Efficacy and reproducibility of SSTA. A) Human keratinocyte cDNA control (left panel) or mouse liver cDNA diluted 1:10 with human keratinocyte cDNA (right panel) were treated with SSTA using a mouse reference, labeled with Cy5 dye (red) and hybridized to microarrays along with a Cy3 common reference (green). B) Scatter plots of replicates of mouse liver (mL) cDNA diluted 1:10 with human keratinocyte (hK) cDNA either SSTA-treated (SSTA+) or untreated (SSTA−). C) Hierarchical clustering of mouse liver or mouse muscle (mM) cDNA diluted 1:10 with human cDNA or left undiluted. Replicates were hybridized to arrays with or without prior SSTA treatment. Hierarchical clustering of samples was performed using average linkage clustering.

Figure 3.

Generation and isolation of heterokaryons. A) Scheme of heterokaryon formation. Human keratinocytes (dsRed) were fused with mouse myotubes (GFP) in differentiation medium, using polyethylene glycol (PEG). B) Images of GFP (green) and dsRed (red) heterokaryon cultures 4 days after fusion. Top panels: characteristic heterokaryon with myotube morphology. Bottom panels: heterokaryons with keratinocyte morphology. C) FACS profiles of human keratinocytes alone (left panel), mouse muscle cells alone (center panel), or heterokaryons (right panel). Sorting gate used for heterokaryon isolation is indicated.

Figure 4.

Global analysis of reprogramming in heterokaryons. A) Mouse muscle cDNA control (left panel) or cDNA from 96 h heterokaryons (right panel) were treated with SSTA using a human reference, labeled with Cy5 dye (red) and hybridized to human microarrays along with a Cy3 common reference (green). B) Cy5/Cy3 expression values of muscle genes (red) or keratinocyte genes (green) are plotted in 4 day heterokaryons vs. human keratinocyte control. C) Human keratinocyte cDNA control (left panel) or cDNA from 96 h heterokaryons (described in A, right panel) were treated with SSTA using a mouse reference, labeled with Cy5 dye (red) and hybridized to mouse microarrays along with a Cy3 common reference (green). D) Cy5/Cy3 expression values of muscle genes (red) or keratinocyte genes (green) are plotted in 4 day heterokaryons vs. mouse muscle control.

Figure 5.

Time course and extent of bidirectional reprogramming.
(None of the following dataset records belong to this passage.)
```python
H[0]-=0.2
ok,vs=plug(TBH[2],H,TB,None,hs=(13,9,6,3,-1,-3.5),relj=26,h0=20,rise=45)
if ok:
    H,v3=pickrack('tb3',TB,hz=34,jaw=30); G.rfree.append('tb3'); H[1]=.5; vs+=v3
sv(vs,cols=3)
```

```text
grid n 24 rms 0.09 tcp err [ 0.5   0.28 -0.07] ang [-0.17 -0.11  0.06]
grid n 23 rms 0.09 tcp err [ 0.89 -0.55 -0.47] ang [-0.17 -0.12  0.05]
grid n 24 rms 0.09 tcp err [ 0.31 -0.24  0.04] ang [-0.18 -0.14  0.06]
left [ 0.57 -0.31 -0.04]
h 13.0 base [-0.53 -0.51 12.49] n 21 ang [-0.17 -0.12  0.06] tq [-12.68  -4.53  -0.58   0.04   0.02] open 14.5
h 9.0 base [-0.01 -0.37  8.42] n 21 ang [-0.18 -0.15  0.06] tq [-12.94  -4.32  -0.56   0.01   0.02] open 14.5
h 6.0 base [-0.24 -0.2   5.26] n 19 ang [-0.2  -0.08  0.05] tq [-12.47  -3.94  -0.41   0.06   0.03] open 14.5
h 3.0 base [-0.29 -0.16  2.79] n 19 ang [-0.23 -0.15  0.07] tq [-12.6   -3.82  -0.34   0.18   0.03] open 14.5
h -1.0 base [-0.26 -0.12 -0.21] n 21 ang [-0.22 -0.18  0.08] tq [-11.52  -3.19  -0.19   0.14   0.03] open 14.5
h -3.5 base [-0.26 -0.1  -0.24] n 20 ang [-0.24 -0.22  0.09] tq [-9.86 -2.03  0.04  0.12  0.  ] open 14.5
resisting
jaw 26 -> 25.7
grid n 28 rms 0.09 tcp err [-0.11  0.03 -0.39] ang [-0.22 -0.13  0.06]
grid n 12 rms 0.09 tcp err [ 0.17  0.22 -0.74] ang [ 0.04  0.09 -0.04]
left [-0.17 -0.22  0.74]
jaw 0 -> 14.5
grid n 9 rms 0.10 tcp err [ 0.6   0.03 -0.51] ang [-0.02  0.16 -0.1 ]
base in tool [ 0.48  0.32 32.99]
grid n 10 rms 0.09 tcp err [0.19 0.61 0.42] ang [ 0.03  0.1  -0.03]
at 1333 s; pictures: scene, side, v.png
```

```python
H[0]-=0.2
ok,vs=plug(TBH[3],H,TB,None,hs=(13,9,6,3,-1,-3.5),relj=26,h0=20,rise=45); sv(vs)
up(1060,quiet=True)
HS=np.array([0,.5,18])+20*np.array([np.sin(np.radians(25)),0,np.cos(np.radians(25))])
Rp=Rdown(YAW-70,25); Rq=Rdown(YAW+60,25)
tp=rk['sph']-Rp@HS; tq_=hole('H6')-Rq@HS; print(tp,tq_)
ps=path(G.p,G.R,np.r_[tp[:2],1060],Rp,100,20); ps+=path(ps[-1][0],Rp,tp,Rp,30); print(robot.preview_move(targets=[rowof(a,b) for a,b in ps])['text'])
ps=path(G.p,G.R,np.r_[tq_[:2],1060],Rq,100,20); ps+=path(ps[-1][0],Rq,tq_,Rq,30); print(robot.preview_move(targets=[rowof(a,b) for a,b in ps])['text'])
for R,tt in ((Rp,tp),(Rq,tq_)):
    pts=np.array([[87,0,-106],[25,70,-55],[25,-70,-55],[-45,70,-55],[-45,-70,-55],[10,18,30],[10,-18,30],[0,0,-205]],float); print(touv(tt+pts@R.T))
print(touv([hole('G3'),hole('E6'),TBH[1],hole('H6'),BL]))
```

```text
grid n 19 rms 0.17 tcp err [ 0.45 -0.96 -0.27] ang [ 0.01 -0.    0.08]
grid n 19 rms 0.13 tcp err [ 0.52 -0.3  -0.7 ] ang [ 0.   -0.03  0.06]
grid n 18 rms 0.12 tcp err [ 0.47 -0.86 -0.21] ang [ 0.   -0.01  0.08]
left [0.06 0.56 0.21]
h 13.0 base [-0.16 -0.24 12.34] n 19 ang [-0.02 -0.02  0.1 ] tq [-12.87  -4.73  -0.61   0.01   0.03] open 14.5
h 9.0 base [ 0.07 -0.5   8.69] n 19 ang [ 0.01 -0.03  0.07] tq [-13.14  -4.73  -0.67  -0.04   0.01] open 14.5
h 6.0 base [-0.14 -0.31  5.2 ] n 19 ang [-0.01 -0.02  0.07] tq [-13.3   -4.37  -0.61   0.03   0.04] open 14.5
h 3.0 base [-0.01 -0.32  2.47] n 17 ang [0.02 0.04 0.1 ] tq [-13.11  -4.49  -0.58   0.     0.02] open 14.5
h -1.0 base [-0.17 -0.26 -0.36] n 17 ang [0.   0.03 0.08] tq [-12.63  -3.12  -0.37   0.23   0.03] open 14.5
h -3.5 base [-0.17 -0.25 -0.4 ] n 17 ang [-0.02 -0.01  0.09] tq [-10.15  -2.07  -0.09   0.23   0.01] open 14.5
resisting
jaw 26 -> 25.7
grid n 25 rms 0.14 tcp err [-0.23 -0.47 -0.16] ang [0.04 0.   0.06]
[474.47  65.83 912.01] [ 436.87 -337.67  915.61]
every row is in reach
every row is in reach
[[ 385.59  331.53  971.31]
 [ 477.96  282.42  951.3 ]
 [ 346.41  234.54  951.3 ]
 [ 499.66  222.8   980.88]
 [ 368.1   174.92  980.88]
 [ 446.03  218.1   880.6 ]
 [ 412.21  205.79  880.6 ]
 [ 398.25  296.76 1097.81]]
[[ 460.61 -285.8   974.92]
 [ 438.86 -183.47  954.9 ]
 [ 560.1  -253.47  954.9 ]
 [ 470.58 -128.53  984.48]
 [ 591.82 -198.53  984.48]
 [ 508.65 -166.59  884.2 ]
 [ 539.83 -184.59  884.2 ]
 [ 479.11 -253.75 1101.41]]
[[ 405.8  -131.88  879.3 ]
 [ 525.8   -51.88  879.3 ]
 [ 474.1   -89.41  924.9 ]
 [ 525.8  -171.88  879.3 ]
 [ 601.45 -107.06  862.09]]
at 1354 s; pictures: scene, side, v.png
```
A) Expression of muscle- or keratinocyte-specific human genes from heterokaryon profiles at various time points during reprogramming. Each vertical bar represents a gene. Red indicates high expression, blue indicates low expression. B) Expression of mouse genes in mouse muscle and keratinocyte control samples, and at various time points in heterokaryons after PEG fusion. C) Left panel: number of human muscle genes that are upregulated (≥2×) or human keratinocytes that are downregulated (≤0.5×) in comparison to human keratinocyte. Right panel: numbers of upregulated mouse keratinocytes genes and mouse muscle genes downregulated in comparison to control mouse muscle controls.

Figure 6.

Reprogramming toward muscle or keratinocyte gene expression occurs in separable populations. A) Gene expression level of human muscle genes and mouse keratinocyte genes in different populations of heterokaryons produced by varying ratios of human keratinocytes to mouse myoblasts (hK:mM). Top panel: human muscle creatine kinase (light blue), myosin heavy chain 2 (green), and MyoD (dark blue), measured by quantitative RT-PCR. Bottom panel: mouse keratin 5 (orange) and periplakin (red) measured by quantitative RT-PCR. B) Expression of human muscle-specific NCAM assayed by immunohistochemistry using a human specific antibody in heterokaryons. NCAM (blue), GFP (green), dsRed (red). C) Right panel: FACS isolation of heterokaryons using a human muscle specific NCAM antibody. Left panel: mouse muscle cells are shown as a negative control. D) Reprogramming toward a muscle or keratinocyte fate assessed in NCAM⁺ and NCAM⁻ populations by quantitative RT-PCR. Genes assayed and controls are as in A.